The area bounded by the curve `y=[x^2/64+2],y=x-1,y=x-1 and x=0` above the x-axis will be-(Where [] represents greatest integer function) (a) 2 (b) 3 (c) 4 (d) none of these

To find the area bounded by the curves \( y = \left\lfloor \frac{x^2}{64} + 2 \right\rfloor \), \( y = x - 1 \), and \( x = 0 \) above the x-axis, we will follow these steps: ### Step 1: Understand the functions The first function is \( y = \left\lfloor \frac{x^2}{64} + 2 \right\rfloor \).

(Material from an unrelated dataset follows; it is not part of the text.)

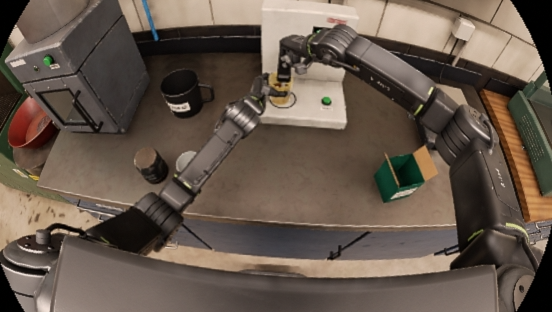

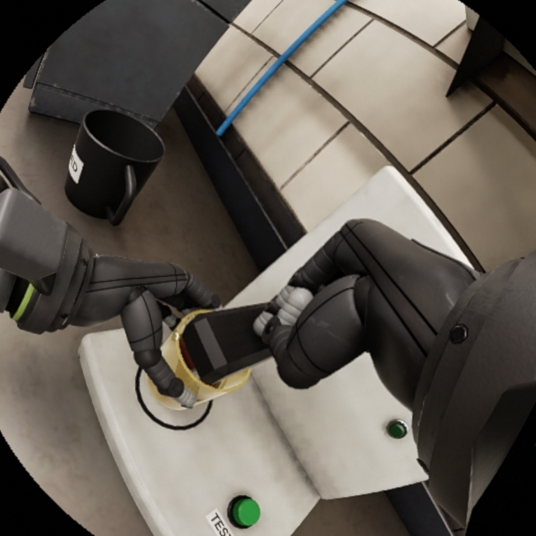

The greatest integer function means we take the integer part of \( \frac{x^2}{64} + 2 \). ### Step 2: Determine the range of \( x \) To find where the two curves intersect, we set \( y = \left\lfloor \frac{x^2}{64} + 2 \right\rfloor \) equal to \( y = x - 1 \). ### Step 3: Solve the equation We need to solve: \[ \frac{x^2}{64} + 2 = x - 1 \] This simplifies to: \[ \frac{x^2}{64} - x + 3 = 0 \] Multiplying through by 64 to eliminate the fraction gives: \[ x^2 - 64x + 192 = 0 \] Using the quadratic formula \( x = \frac{-b \pm \sqrt{b^2 - 4ac}}{2a} \): \[ x = \frac{64 \pm \sqrt{(-64)^2 - 4 \cdot 1 \cdot 192}}{2 \cdot 1} \] \[ x = \frac{64 \pm \sqrt{4096 - 768}}{2} \] \[ x = \frac{64 \pm \sqrt{3328}}{2} \] Calculating \( \sqrt{3328} \): \[ \sqrt{3328} = 57.6 \quad (\text{approximately}) \] Thus, \[ x = \frac{64 \pm 57.6}{2} \] Calculating the two roots: 1. \( x = \frac{121.6}{2} = 60.8 \) 2. \( x = \frac{6.4}{2} = 3.2 \) ### Step 4: Identify the area The area we need to find is between \( x = 0 \) and \( x = 3.2 \) since \( y = x - 1 \) intersects \( y = \left\lfloor \frac{x^2}{64} + 2 \right\rfloor \) at \( x = 3.2 \). ### Step 5: Calculate the area 1. **Area under \( y = x - 1 \)** from \( x = 0 \) to \( x = 3.2 \): \[ \text{Area} = \int_0^{3.2} (x - 1) \, dx \] \[ = \left[ \frac{x^2}{2} - x \right]_0^{3.2} = \left( \frac{(3.2)^2}{2} - 3.2 \right) - (0 - 0) \] \[ = \left( \frac{10.24}{2} - 3.2 \right) = 5.12 - 3.2 = 1.92 \] 2. **Area under \( y = \left\lfloor \frac{x^2}{64} + 2 \right\rfloor \)** from \( x = 0 \) to \( x = 3.2 \): Since \( \frac{x^2}{64} + 2 \) is less than 3 for \( x < 8 \), we have: \[ y = 2 \quad \text{for } 0 \leq x < 3.2 \] Thus, the area is: \[ \text{Area} = \int_0^{3.2} 2 \, dx = 2 \cdot 3.2 = 6.4 \] ### Step 6: Total area The total area above the x-axis is: \[ \text{Total Area} = \text{Area under } y = \left\lfloor \frac{x^2}{64} + 2 \right\rfloor - \text{Area under } y = x - 1 \] \[ = 6.4 - 1.92 = 4.48 \] ### Step 7: Apply the greatest integer function Finally, applying the greatest integer function: \[ \left\lfloor 4.48 \right\rfloor = 4 \] ### Final Answer Thus, the area bounded by the curves is \( 4 \).